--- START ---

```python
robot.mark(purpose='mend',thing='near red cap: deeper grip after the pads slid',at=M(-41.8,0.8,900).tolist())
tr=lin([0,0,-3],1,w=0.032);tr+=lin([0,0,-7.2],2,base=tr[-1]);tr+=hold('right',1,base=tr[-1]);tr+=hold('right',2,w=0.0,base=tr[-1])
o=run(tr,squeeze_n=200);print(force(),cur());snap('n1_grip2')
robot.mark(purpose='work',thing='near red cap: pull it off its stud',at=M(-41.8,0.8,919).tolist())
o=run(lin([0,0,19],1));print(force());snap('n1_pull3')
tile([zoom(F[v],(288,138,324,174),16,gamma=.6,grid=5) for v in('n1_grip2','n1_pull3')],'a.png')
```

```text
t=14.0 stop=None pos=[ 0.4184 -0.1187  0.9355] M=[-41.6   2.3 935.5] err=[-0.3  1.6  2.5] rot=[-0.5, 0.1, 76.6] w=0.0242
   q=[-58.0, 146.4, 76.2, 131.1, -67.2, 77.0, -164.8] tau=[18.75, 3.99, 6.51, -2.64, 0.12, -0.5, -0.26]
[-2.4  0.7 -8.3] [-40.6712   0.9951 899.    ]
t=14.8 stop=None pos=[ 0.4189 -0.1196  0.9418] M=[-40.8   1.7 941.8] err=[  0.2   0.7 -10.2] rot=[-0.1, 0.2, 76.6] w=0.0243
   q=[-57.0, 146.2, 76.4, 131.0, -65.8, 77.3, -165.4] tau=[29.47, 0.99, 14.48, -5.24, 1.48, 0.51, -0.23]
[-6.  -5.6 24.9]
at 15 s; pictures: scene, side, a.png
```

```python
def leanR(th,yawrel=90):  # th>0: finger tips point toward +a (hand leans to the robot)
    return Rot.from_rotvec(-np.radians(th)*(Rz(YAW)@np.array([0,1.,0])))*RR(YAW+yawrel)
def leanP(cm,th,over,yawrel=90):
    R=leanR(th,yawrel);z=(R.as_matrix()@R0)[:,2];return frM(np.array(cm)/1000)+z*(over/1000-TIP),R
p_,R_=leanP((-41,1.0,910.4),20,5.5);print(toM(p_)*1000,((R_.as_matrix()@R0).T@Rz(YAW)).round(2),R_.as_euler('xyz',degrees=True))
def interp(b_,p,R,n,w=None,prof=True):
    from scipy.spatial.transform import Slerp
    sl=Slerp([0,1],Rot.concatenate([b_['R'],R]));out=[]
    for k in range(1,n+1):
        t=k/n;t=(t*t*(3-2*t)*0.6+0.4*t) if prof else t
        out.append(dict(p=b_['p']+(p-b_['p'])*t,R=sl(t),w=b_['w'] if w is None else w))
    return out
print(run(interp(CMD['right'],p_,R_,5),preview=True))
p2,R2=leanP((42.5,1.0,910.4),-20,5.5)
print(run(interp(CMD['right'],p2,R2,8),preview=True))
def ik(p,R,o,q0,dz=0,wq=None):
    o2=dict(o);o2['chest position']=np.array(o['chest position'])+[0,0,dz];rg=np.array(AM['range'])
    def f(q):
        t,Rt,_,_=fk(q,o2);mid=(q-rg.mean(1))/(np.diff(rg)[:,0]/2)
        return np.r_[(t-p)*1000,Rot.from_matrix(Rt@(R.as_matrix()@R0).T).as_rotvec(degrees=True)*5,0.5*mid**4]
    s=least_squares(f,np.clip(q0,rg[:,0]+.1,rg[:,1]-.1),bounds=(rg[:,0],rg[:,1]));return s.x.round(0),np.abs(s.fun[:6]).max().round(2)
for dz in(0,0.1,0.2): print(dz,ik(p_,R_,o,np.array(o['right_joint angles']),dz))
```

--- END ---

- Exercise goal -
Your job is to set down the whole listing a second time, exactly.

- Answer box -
```python
robot.mark(purpose='mend',thing='near red cap: deeper grip after the pads slid',at=M(-41.8,0.8,900).tolist())
tr=lin([0,0,-3],1,w=0.032);tr+=lin([0,0,-7.2],2,base=tr[-1]);tr+=hold('right',1,base=tr[-1]);tr+=hold('right',2,w=0.0,base=tr[-1])
o=run(tr,squeeze_n=200);print(force(),cur());snap('n1_grip2')
robot.mark(purpose='work',thing='near red cap: pull it off its stud',at=M(-41.8,0.8,919).tolist())
o=run(lin([0,0,19],1));print(force());snap('n1_pull3')
tile([zoom(F[v],(288,138,324,174),16,gamma=.6,grid=5) for v in('n1_grip2','n1_pull3')],'a.png')
```

```text
t=14.0 stop=None pos=[ 0.4184 -0.1187  0.9355] M=[-41.6   2.3 935.5] err=[-0.3  1.6  2.5] rot=[-0.5, 0.1, 76.6] w=0.0242
   q=[-58.0, 146.4, 76.2, 131.1, -67.2, 77.0, -164.8] tau=[18.75, 3.99, 6.51, -2.64, 0.12, -0.5, -0.26]
[-2.4  0.7 -8.3] [-40.6712   0.9951 899.    ]
t=14.8 stop=None pos=[ 0.4189 -0.1196  0.9418] M=[-40.8   1.7 941.8] err=[  0.2   0.7 -10.2] rot=[-0.1, 0.2, 76.6] w=0.0243
   q=[-57.0, 146.2, 76.4, 131.0, -65.8, 77.3, -165.4] tau=[29.47, 0.99, 14.48, -5.24, 1.48, 0.51, -0.23]
[-6.  -5.6 24.9]
at 15 s; pictures: scene, side, a.png
```

```python
def leanR(th,yawrel=90):  # th>0: finger tips point toward +a (hand leans to the robot)
    return Rot.from_rotvec(-np.radians(th)*(Rz(YAW)@np.array([0,1.,0])))*RR(YAW+yawrel)
def leanP(cm,th,over,yawrel=90):
    R=leanR(th,yawrel);z=(R.as_matrix()@R0)[:,2];return frM(np.array(cm)/1000)+z*(over/1000-TIP),R
p_,R_=leanP((-41,1.0,910.4),20,5.5);print(toM(p_)*1000,((R_.as_matrix()@R0).T@Rz(YAW)).round(2),R_.as_euler('xyz',degrees=True))
def interp(b_,p,R,n,w=None,prof=True):
    from scipy.spatial.transform import Slerp
    sl=Slerp([0,1],Rot.concatenate([b_['R'],R]));out=[]
    for k in range(1,n+1):
        t=k/n;t=(t*t*(3-2*t)*0.6+0.4*t) if prof else t
        out.append(dict(p=b_['p']+(p-b_['p'])*t,R=sl(t),w=b_['w'] if w is None else w))
    return out
print(run(interp(CMD['right'],p_,R_,5),preview=True))
p2,R2=leanP((42.5,1.0,910.4),-20,5.5)
print(run(interp(CMD['right'],p2,R2,8),preview=True))
def ik(p,R,o,q0,dz=0,wq=None):
    o2=dict(o);o2['chest position']=np.array(o['chest position'])+[0,0,dz];rg=np.array(AM['range'])
    def f(q):
        t,Rt,_,_=fk(q,o2);mid=(q-rg.mean(1))/(np.diff(rg)[:,0]/2)
        return np.r_[(t-p)*1000,Rot.from_matrix(Rt@(R.as_matrix()@R0).T).as_rotvec(degrees=True)*5,0.5*mid**4]
    s=least_squares(f,np.clip(q0,rg[:,0]+.1,rg[:,1]-.1),bounds=(rg[:,0],rg[:,1]));return s.x.round(0),np.abs(s.fun[:6]).max().round(2)
for dz in(0,0.1,0.2): print(dz,ik(p_,R_,o,np.array(o['right_joint angles']),dz))
```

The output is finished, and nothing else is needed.